I read somewhere that it is because a capsized catamaran floats upside-down, making a fascinating picture to put on the news or email to everybody you know, but a capsized monohull either pops back up and (having been dismasted) motors away or sinks without a trace (in either case, leaving behind no photo op).

Of course, I've seen pictures of inverted monohulls that remained that way long enough for rescue crews to arrive...

It isn't clear to me that the whole capsize issue really matters that much. Yes, it is interesting to see just how screwed you are after a series of things go wrong, but it is just as interesting to consider how likely that sequence is.
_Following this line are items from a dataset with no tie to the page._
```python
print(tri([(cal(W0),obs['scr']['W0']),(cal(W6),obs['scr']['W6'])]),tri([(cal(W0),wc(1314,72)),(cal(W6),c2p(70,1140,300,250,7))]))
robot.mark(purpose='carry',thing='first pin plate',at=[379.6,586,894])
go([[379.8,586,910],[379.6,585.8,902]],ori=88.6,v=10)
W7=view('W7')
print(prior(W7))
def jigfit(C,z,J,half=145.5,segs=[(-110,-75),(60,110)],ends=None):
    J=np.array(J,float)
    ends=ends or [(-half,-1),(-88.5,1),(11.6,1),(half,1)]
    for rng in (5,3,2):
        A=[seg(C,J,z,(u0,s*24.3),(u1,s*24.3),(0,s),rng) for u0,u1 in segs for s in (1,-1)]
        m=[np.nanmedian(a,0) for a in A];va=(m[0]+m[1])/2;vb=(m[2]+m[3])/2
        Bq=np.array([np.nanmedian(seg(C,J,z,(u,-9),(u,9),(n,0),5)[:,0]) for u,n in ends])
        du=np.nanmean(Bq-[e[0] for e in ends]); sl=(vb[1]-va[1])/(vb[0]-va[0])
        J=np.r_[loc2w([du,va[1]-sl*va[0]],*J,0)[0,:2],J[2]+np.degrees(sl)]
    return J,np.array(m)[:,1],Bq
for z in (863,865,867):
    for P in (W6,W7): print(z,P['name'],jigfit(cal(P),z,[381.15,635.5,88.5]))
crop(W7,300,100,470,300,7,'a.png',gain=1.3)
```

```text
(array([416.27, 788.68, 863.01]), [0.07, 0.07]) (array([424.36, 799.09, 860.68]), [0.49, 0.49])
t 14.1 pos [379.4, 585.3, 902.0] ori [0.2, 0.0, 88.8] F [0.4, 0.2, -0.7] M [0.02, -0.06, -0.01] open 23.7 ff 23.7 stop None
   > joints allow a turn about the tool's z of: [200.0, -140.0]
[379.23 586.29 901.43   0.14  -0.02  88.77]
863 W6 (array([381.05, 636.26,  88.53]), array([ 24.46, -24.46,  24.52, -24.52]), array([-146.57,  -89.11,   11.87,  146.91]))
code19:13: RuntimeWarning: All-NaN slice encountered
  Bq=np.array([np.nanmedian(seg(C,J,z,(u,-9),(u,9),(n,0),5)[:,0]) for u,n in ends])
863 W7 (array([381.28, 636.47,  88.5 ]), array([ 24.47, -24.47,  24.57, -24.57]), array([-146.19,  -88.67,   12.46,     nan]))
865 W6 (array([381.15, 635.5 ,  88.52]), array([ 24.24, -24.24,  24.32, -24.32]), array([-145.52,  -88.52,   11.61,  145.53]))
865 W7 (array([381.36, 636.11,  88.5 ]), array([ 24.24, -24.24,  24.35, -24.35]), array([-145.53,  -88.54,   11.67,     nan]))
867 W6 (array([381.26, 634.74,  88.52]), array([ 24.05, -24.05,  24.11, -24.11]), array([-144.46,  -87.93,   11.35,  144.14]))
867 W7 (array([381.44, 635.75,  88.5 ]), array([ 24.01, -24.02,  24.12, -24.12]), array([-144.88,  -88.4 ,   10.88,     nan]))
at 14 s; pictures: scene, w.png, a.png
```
In other words, the question is not just how bad a capsize can be, but also what kinds of things have to go wrong to get you in a position to capsize in the first place and how you can prevent them.


I'm surprised there isn't much discussion of the higher speeds. The faster you can go, the more able you are able to avoid conditions where you are at risk of capsize.

Also, remember that most of your cruising time is either near land or at anchor. A low draft boat like a catamaran can get in to a LOT of places that my boat can not.

Unfortunately, I found the purchase price for a cat is enough higher than a monohull that I never had to choose. Of course, the bigger boat also has higher maintenance and dockage costs.


b.t.w. If you don't like heeling 30 degrees in a mono, a little sail trim can fix that.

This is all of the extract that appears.